Rumah Besar Castellan di Kota Ngarai Surgawi.
 
Orang yang berdiri di depan Ku Zhu adalah seorang Raja Abadi berjubah abu-abu yang bergegas berkata, “Tuan Yuan Yi dari Biara Meditasi telah merobek susunan pembatas Kota Jurang Surgawi tetapi ditemukan tewas di pintu masuk Rumah Peristirahatan Jurang Surgawi. Sekte Petir termasuk Tetua Qi Junyi ingin membawa muridnya, Su Xi, pergi…”
 
Ku Zhu mengangguk karena ia tentu saja menyadari alasan di balik tindakan ini.

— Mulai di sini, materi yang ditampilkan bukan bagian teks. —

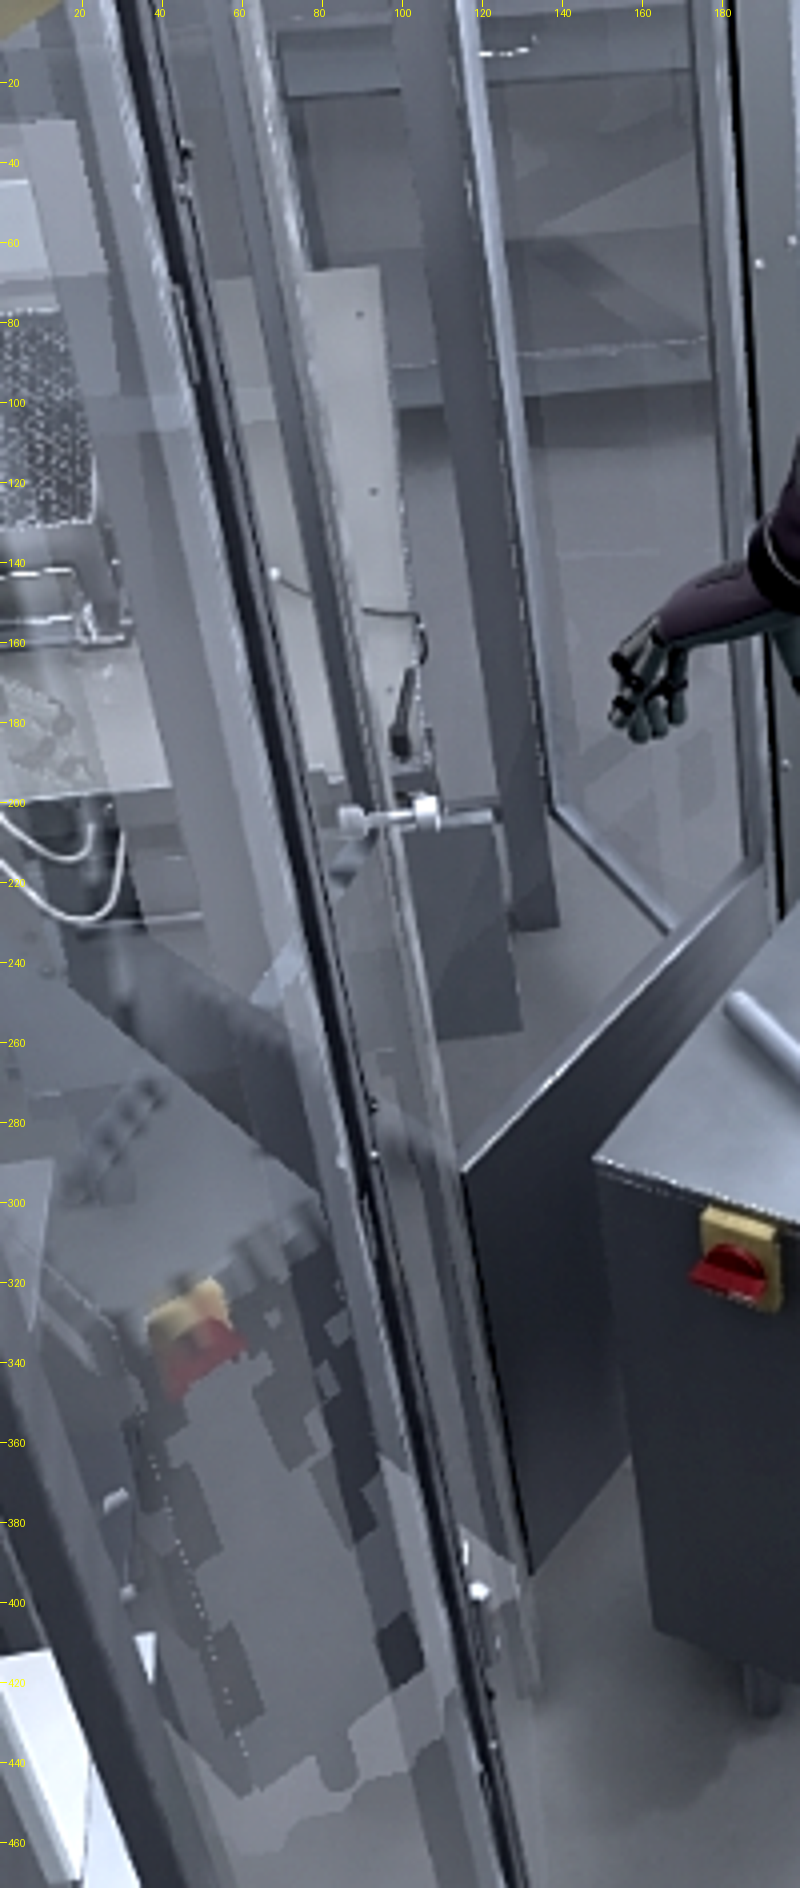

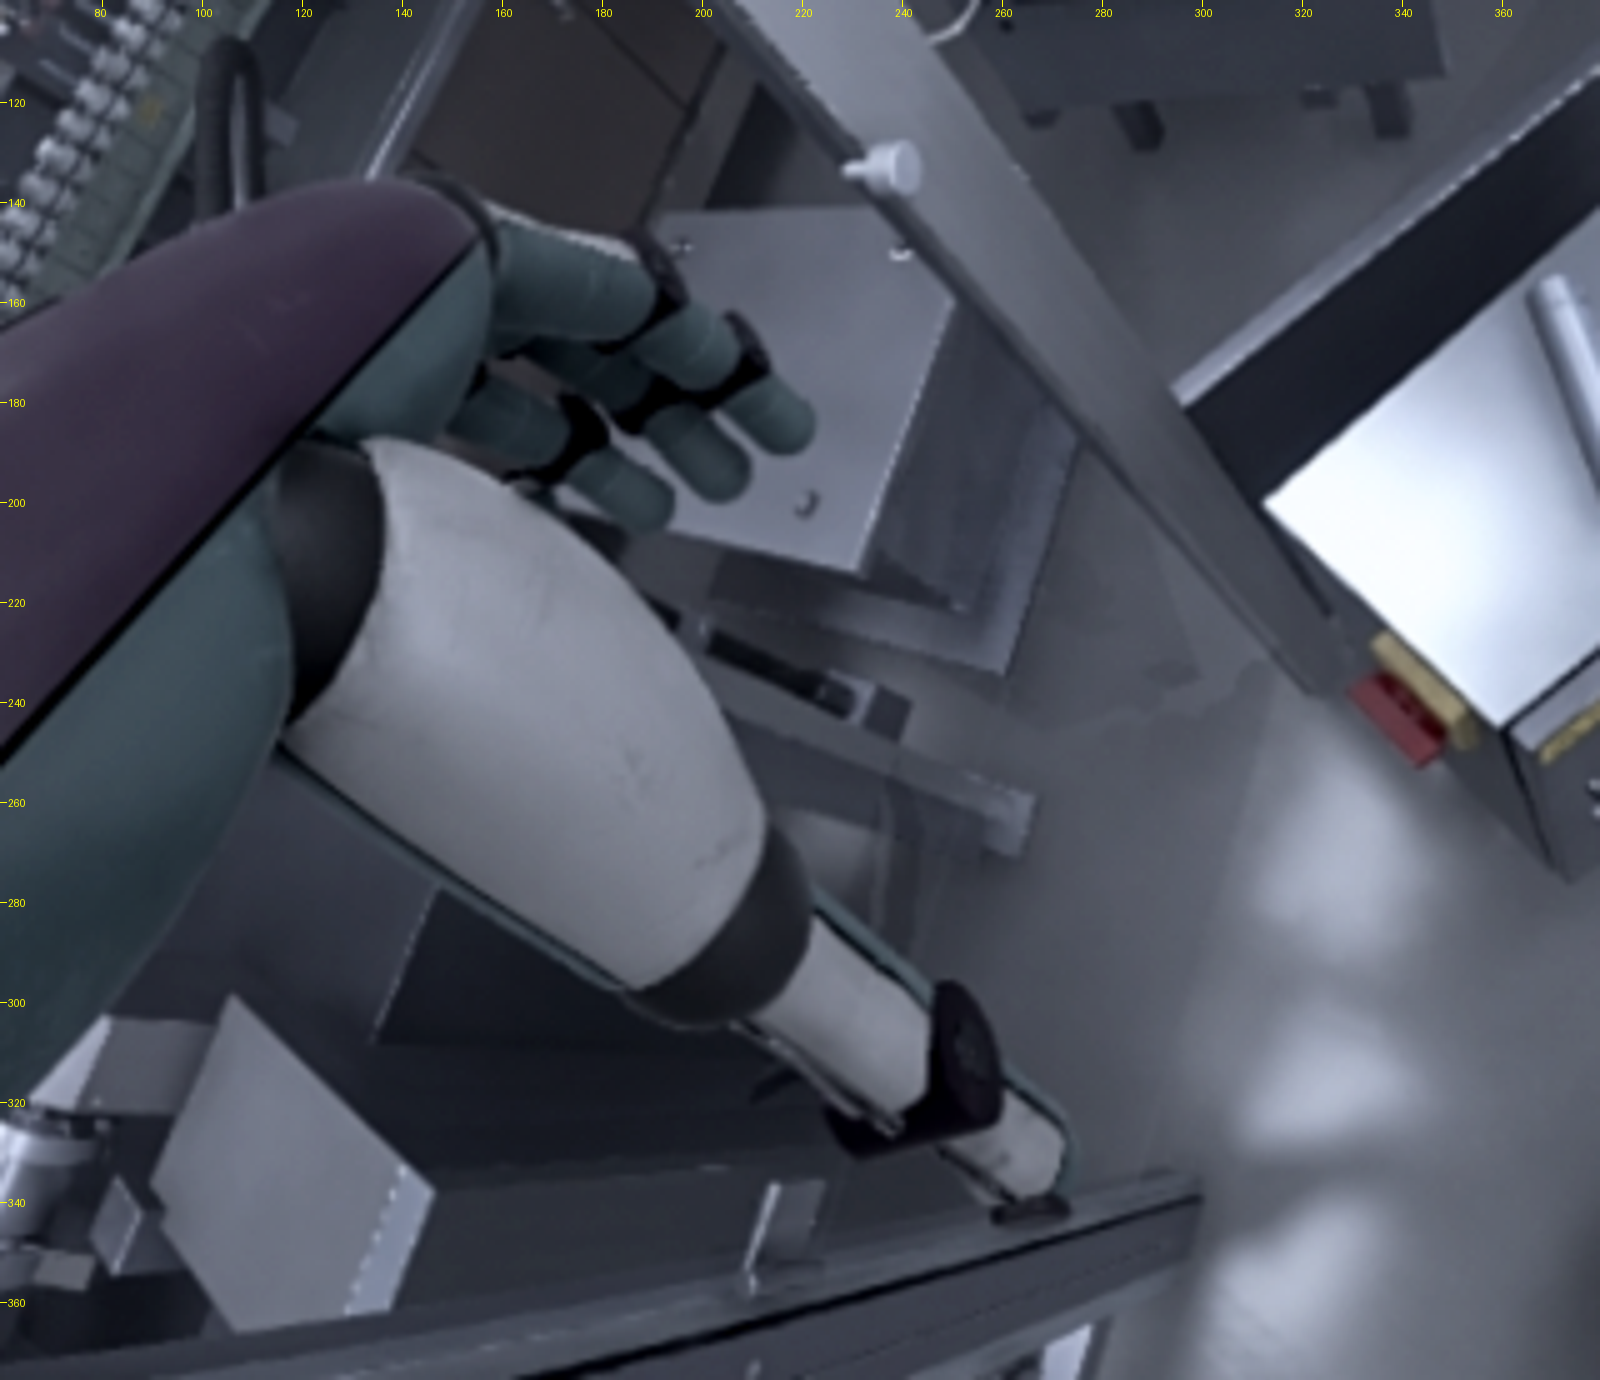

Yuan Yi hanya mencari kematian dengan berpikir ia akan benar-benar menemukan Qi Junyi untuk pertukaran tersebut. Untungnya ia berhasil kembali ke Kota Jurang Surgawi hidup-hidup. Namun, tidak ada yang bisa berharap untuk tetap hidup setelah berani merobek susunan pembatas Kota Jurang Surgawi. Karena Yuan Yi telah jatuh, muridnya harus bertanggung jawab atas hal itu.
 
Tepat ketika Ku Zhu hendak memerintahkan anak buahnya untuk membawa murid Yuan Yi kembali ke rumah besar penguasa kastil, Raja Abadi berjubah abu-abu melanjutkan, “Ahli Pil Mo dari Rumah Peristirahatan Jurang Surgawi memutuskan untuk ikut campur karena tampaknya dia memiliki kesepakatan pribadi dengan Yuan Yi. Dia saat ini sedang bernegosiasi dengan anggota Sekte Petir. Haruskah aku membawanya ke sini terlebih dahulu?”
 
“Tunggu sebentar…” Setelah mendengar bahwa Mo Wuji ikut campur dalam insiden ini, Ku Zhu menjawab, “Pergilah setelah negosiasi mereka selesai.”